The workflow difference starts before the machine prints anything. In FDM, the operator usually chooses orientation, decides how much support is acceptable, and checks whether thin walls make sense for the selected layer strategy; one industrial guide recommends minimum wall thickness generally at 4× layer thickness. [6] During the build, common concerns include first-layer stability, support reliability, and whether a tall or narrow part will survive the whole run. In SLS, setup shifts toward powder handling, part packing, and depowder-aware geometry. The Fuse Series design guide recommends at least 5 mm spacing between separate parts for high-quality results, recommends 1.0 mm as a minimum hole diameter, and requires at least two 3.5 mm drain holes for enclosed cavities. [12] A current Fuse Series tech-spec page also lists 110-micron layers, which helps explain why many smaller parts can be nested within one job. [9]

The labor model is different, not absent. FDM often spreads labor across orientation choices, support removal, and local finishing. SLS shifts labor toward cooling, unpacking, depowdering, and managing build utilization across batch production. [13] That is why production cost is hard to reduce to a universal machine-price comparison. No reliable figure found for a process-wide cost-per-part or print-speed winner independent of geometry, nesting density, machine class, material, and post-processing route. Large-format FDM can stay attractive for oversized fixtures because industrial systems can reach 914 × 610 × 914 mm, while SLS often improves economics when many smaller parts share a packed build. [6] [12] [13]

Key production cost drivers include:

• FDM cost drivers: support planning and removal labor; orientation-sensitive failure risk; wall-thickness and sectioning decisions tied to deposition strategy; lower utilization when parts cannot be stacked efficiently; advantages for very large single parts on large-format systems. [6]
• SLS cost drivers: powder handling; cooling delay; depowdering and cleaning labor; drain-hole and access planning for enclosed geometry; better batch economics when many compatible parts fit into one build. [12] [13]

When FDM makes more sense

In FDM printing vs SLS printing, FDM tends to fit better when the job is a large single part, a quick design iteration, or a simple functional tool that does not benefit much from dense batch nesting. Large-format capability is a real differentiator, with one industrial guide listing 914 × 610 × 914 mm as a maximum single-part build size. [6] That matters for fixtures, jigs, guards, and enclosures that would be awkward to segment. FDM also remains practical for concept models and low-cost one-offs when geometry is simple and support removal is easy. The limits still matter: Stratasys states that parts created using FDM are anisotropic, and material choice ranges from desktop PLA at 58.8 ± 0.4 °C HDT to industrial ABS-M30 at 104.4 °C under the same 0.455 MPa condition. [7] [8]

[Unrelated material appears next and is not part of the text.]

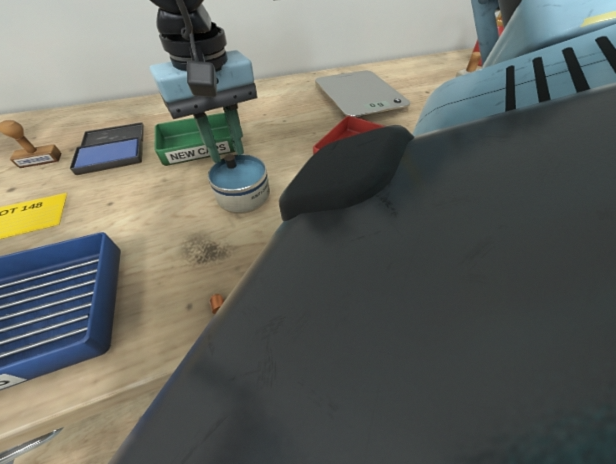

Best-fit FDM cases often include:

• Large fixtures, jigs, and shop aids that benefit from generous build volume. [6]
• Concept models and draft-fit checks where fast iteration matters more than packed batch throughput.
• Simple one-off functional parts with accessible support removal.
• Enclosures, brackets, and guards whose geometry is support-manageable and does not justify powder handling.
• Applications where the selected filament’s directional and thermal limits are understood in advance. [7] [8]

When SLS makes more sense

SLS makes more sense when the goal is a functional polymer part rather than only a quick shape check, especially if nylon-like behavior is a good material fit. In one compact industrial SLS example, Formlabs Nylon 12 Powder lists printed density of 0.99 g/cc, ultimate tensile strength of 50 MPa, and HDT values of 87 °C at 1.8 MPa and 171 °C at 0.45 MPa. [10] In an industrial EOS PA 2200 Balance example at 120 µm layer thickness, tensile modulus is 1650 MPa in X, Y, and Z, while tensile strength is 48 MPa in X and Y and 42 MPa in Z. [11] Those examples help explain why selective laser sintering is often chosen for durable housings, clips, snap-fit features, and lightweight functional parts.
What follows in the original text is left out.